Non-profit organisations like the Kailash Satyarthi Children’s Foundation and the Bachpan Bachao Andolan (Save Childhood Movement) are working to end all forms of child violence. The organisations are both founded by Nobel Peace Laureate Mr Kailash Satyarthi, and are partially funded by both government services and beauty conglomerates like Estée Lauder. So far, Mr Satyarthi has managed to free over 80,000 child slaves through his organisations.
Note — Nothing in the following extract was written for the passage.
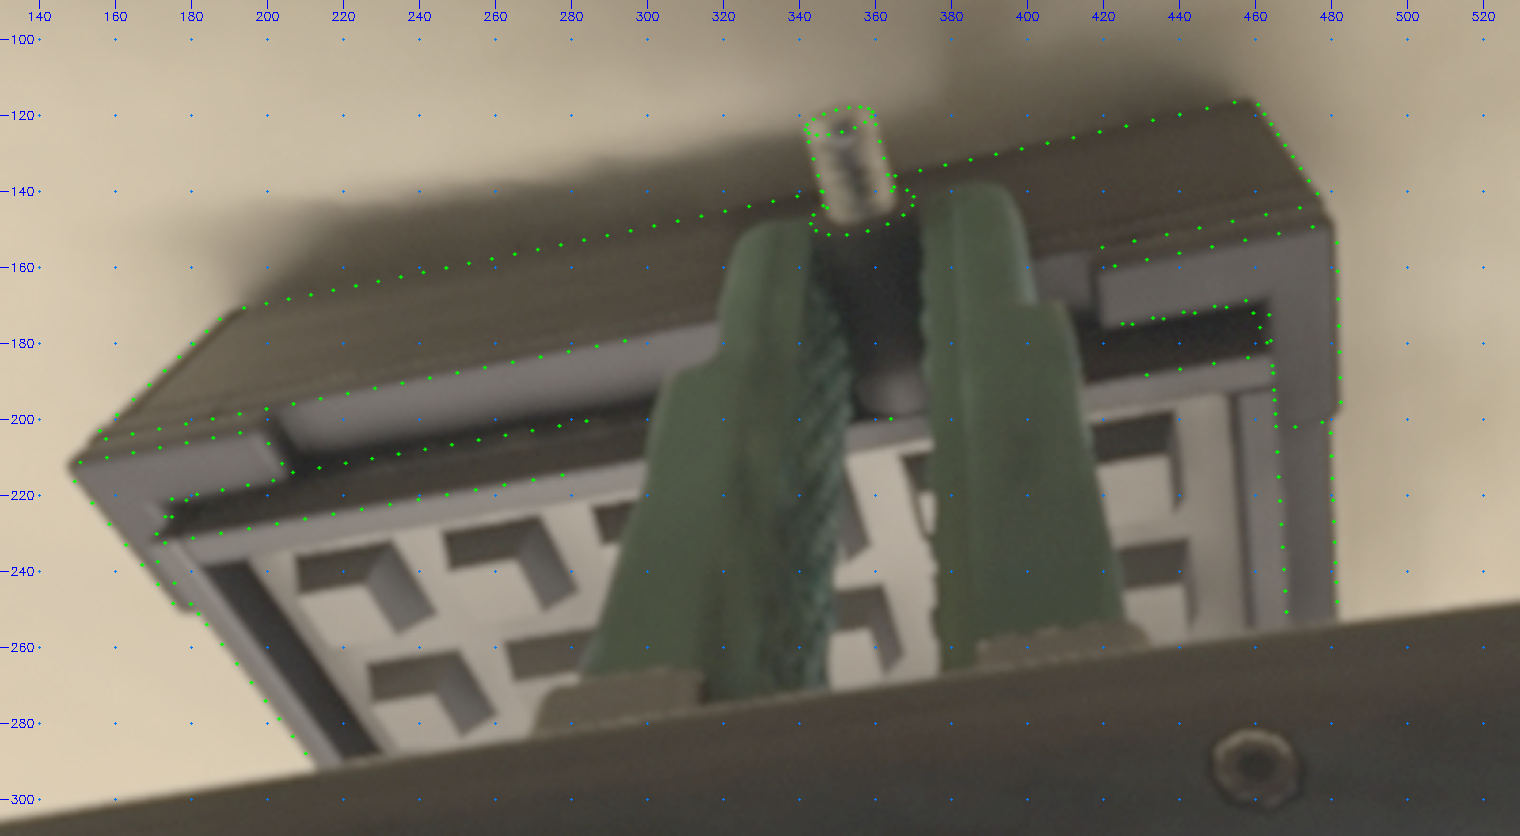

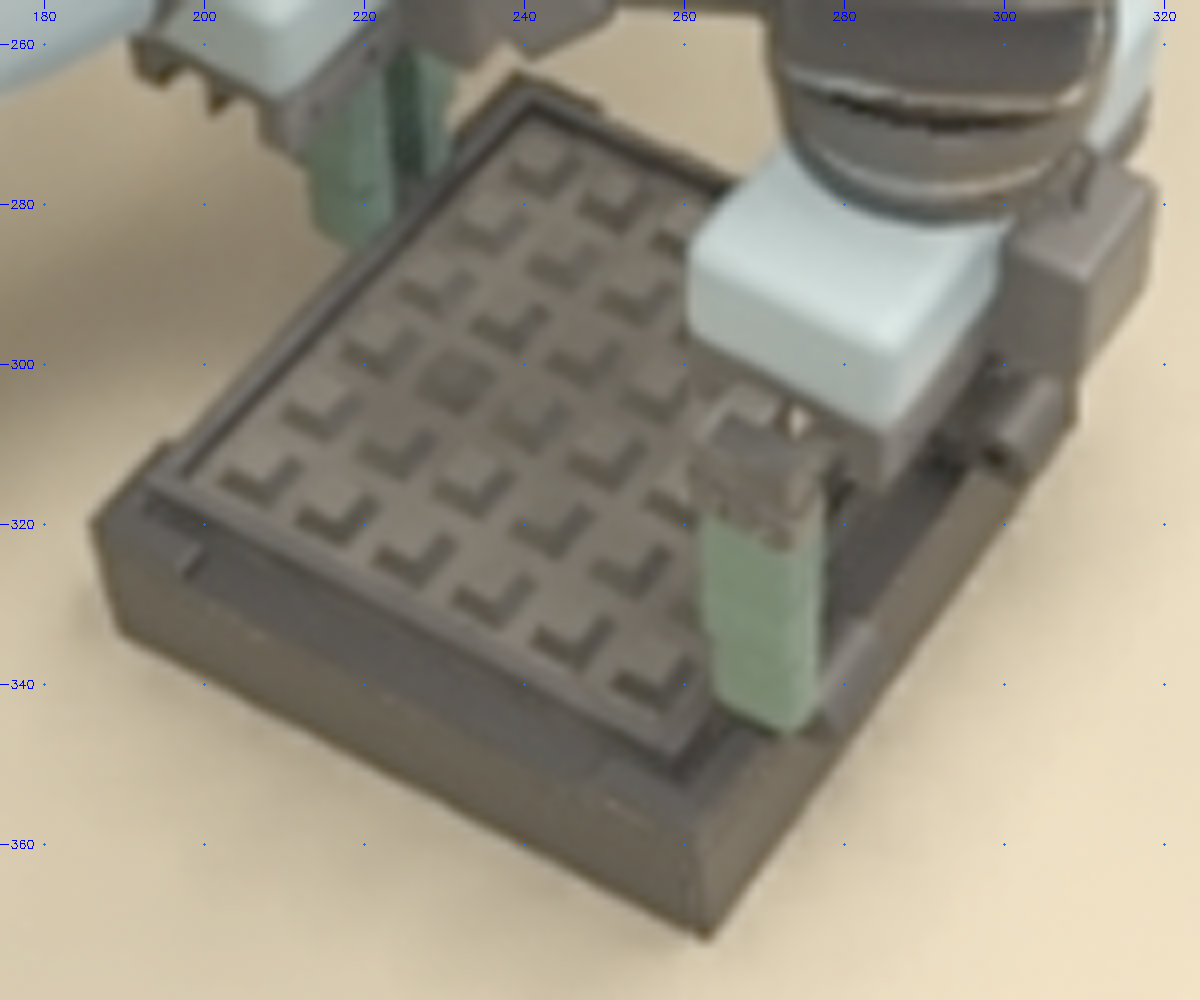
Every little bit helps, so if you can donate, supporting the many organisations working to end child labour is yet another good step in the right direction.
Finally, it must be said that resolving the issues with the mica industry isn't as simple as boycotting the ingredient altogether—a huge portion of the mica market goes towards insulation and electronics, so the demand will always be there. In addition, mica mining is the foundation of the livelihoods of many, and a boycott isn’t going to dismantle the structure of the existing supply chain. Further, the corrupt mica mining industry extends far beyond India; it is a global issue.
Rather, demanding meaningful change and stricter regulations within the industry, supporting organisations like the Kailash Satyarthi Children’s Foundation and the Responsible Mica Initiative, and shopping with brands that are working towards real reform is the key.